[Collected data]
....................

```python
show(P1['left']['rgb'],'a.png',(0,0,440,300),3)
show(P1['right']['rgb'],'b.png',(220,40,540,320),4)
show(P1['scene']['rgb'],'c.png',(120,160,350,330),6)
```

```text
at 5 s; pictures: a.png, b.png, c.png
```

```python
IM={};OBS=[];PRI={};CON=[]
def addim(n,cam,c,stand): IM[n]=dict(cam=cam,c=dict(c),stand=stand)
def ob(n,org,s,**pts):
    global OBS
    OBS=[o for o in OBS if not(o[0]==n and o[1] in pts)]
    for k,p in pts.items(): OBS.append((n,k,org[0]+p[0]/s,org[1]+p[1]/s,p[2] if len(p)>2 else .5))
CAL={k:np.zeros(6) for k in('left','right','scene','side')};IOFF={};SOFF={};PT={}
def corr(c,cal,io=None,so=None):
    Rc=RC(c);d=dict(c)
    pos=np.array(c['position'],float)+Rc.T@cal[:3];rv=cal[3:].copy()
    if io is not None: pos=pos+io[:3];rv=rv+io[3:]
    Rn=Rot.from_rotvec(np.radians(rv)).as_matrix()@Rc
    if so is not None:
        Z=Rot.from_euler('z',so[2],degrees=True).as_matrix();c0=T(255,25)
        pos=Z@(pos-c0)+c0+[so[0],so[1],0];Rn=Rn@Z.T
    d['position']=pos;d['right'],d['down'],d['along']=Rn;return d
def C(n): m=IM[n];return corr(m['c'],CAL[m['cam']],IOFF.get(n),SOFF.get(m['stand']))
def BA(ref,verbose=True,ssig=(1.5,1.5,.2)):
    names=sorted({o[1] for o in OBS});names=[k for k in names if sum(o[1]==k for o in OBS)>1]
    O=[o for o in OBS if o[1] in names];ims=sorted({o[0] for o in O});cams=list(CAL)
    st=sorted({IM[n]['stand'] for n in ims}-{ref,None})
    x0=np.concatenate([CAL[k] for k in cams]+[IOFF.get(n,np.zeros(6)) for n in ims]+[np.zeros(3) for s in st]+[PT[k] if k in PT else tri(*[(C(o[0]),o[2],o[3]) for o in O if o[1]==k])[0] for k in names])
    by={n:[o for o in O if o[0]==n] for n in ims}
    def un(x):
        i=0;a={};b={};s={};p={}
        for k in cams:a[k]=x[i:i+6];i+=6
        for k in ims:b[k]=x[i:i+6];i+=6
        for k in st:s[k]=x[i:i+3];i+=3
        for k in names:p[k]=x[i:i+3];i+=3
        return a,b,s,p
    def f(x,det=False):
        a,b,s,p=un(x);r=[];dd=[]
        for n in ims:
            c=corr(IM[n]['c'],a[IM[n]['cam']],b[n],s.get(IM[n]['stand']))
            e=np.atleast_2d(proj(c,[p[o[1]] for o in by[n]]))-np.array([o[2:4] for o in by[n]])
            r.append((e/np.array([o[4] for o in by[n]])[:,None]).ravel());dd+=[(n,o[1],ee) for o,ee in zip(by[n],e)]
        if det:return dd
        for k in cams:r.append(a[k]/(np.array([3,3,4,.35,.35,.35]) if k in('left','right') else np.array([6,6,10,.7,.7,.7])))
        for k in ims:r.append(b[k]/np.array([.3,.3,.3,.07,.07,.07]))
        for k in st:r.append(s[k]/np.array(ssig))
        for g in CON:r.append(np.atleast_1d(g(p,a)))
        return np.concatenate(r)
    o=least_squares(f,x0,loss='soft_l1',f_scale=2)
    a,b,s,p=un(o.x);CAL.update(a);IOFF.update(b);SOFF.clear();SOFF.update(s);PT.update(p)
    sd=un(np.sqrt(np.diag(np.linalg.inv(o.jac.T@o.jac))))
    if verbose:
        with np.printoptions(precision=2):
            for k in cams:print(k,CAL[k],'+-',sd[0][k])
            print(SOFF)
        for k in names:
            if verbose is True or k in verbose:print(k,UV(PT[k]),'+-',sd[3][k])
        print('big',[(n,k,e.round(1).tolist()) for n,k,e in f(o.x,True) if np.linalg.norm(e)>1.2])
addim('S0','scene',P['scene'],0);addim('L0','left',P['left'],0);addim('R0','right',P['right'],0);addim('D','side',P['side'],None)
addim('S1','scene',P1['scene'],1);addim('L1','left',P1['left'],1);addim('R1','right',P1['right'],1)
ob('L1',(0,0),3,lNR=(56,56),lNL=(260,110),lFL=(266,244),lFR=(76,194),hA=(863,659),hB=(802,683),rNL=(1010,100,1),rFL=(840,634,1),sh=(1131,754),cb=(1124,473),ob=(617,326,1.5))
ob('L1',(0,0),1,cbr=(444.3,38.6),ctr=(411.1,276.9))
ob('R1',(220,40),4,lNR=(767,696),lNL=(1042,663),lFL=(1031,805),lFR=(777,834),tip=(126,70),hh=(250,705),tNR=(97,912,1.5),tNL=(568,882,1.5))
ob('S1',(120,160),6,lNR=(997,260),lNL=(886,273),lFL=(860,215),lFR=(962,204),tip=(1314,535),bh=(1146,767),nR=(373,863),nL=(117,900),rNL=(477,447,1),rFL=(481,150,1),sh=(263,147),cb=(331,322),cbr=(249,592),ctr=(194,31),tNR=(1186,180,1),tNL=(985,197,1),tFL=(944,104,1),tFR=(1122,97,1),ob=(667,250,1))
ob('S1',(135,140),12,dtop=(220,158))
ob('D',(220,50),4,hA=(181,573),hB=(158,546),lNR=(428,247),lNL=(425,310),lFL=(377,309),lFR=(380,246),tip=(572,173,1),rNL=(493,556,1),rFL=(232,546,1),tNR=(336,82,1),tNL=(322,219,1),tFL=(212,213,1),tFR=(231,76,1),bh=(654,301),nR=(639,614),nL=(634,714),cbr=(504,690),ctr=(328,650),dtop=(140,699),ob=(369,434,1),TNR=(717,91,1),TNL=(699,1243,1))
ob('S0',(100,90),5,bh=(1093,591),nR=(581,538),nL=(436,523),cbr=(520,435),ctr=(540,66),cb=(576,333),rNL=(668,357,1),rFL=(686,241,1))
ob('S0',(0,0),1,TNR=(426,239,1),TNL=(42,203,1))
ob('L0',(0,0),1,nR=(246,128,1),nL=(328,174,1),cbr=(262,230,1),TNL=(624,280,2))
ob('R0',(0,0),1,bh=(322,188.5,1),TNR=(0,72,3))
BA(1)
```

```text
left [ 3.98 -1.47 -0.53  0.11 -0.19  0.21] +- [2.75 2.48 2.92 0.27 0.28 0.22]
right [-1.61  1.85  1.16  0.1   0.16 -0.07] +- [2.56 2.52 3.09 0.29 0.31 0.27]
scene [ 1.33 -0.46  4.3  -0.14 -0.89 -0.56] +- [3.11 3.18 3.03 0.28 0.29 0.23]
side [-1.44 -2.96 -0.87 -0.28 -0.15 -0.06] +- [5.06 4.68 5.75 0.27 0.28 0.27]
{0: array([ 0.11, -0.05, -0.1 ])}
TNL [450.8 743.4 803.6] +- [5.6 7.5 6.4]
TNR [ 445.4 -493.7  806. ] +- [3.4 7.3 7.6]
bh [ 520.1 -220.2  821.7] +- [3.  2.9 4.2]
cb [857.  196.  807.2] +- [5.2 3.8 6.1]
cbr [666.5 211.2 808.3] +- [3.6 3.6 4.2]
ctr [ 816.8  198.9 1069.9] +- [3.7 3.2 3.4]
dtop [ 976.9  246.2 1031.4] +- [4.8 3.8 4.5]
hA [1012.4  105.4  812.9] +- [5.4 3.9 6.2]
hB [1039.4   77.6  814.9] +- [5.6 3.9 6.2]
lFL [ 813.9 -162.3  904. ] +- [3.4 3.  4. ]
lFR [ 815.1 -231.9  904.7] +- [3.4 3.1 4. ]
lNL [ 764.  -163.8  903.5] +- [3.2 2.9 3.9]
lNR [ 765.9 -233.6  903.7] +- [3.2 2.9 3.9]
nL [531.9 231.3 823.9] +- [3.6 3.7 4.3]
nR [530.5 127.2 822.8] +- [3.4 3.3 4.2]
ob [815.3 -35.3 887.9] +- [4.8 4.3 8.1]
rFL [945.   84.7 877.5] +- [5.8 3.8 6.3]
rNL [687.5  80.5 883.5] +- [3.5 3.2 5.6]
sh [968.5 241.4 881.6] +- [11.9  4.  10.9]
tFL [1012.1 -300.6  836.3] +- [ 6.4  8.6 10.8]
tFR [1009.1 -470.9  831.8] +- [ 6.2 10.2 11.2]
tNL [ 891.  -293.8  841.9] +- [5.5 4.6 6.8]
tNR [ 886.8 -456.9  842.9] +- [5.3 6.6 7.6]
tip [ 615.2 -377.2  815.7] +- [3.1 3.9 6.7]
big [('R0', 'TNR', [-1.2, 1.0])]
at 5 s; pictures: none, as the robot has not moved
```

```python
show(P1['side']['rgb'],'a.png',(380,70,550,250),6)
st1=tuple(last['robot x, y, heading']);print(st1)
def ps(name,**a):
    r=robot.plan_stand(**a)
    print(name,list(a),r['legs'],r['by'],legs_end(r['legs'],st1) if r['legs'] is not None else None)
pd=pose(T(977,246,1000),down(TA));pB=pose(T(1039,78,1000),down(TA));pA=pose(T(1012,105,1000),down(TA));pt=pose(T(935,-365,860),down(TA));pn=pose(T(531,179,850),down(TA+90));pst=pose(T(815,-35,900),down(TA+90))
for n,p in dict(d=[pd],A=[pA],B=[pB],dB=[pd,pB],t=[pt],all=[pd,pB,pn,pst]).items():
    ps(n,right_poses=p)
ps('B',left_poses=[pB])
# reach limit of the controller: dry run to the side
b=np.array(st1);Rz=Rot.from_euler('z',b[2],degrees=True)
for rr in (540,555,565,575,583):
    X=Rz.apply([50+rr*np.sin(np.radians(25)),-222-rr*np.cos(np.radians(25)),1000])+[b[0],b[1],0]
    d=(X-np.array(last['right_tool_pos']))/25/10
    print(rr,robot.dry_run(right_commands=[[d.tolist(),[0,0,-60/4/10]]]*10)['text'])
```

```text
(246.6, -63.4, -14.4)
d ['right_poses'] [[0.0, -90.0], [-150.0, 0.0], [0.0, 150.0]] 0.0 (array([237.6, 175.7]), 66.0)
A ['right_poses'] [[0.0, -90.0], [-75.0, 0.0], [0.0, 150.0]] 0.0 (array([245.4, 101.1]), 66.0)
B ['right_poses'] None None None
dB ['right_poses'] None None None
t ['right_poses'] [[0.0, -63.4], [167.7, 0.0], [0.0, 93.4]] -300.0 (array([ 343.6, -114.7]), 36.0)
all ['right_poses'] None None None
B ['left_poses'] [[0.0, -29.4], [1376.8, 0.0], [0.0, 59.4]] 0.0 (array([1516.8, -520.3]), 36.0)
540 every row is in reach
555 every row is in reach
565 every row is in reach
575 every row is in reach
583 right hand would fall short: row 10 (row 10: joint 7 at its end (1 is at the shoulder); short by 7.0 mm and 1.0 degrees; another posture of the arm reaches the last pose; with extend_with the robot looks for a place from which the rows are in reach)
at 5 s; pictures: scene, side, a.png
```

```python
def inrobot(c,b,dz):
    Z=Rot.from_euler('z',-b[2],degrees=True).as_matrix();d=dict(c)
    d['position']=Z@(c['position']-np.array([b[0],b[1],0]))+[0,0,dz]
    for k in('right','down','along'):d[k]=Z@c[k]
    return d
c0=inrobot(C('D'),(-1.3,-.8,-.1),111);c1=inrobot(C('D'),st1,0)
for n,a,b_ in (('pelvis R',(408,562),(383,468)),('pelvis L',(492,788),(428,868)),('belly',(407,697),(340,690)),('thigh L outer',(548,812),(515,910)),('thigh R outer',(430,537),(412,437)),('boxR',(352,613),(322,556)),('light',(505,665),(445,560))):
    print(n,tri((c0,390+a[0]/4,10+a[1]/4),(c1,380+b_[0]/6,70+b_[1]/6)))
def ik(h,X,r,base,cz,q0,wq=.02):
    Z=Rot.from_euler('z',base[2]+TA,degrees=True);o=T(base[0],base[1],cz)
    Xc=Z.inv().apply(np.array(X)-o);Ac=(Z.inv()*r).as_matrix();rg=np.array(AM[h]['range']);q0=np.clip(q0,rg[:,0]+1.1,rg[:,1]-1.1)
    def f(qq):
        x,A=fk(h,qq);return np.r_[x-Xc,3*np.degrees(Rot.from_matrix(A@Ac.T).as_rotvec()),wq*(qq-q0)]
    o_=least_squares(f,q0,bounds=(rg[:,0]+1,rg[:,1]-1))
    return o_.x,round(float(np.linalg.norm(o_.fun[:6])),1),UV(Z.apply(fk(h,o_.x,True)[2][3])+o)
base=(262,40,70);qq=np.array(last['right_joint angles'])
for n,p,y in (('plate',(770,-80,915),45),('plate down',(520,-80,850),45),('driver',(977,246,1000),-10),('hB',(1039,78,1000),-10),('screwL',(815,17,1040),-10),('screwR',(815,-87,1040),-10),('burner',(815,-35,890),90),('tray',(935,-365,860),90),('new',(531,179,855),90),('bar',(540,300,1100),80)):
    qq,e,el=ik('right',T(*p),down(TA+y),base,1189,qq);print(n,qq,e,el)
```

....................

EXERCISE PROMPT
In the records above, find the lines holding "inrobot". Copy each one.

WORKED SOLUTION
def inrobot(c,b,dz):
c0=inrobot(C('D'),(-1.3,-.8,-.1),111);c1=inrobot(C('D'),st1,0)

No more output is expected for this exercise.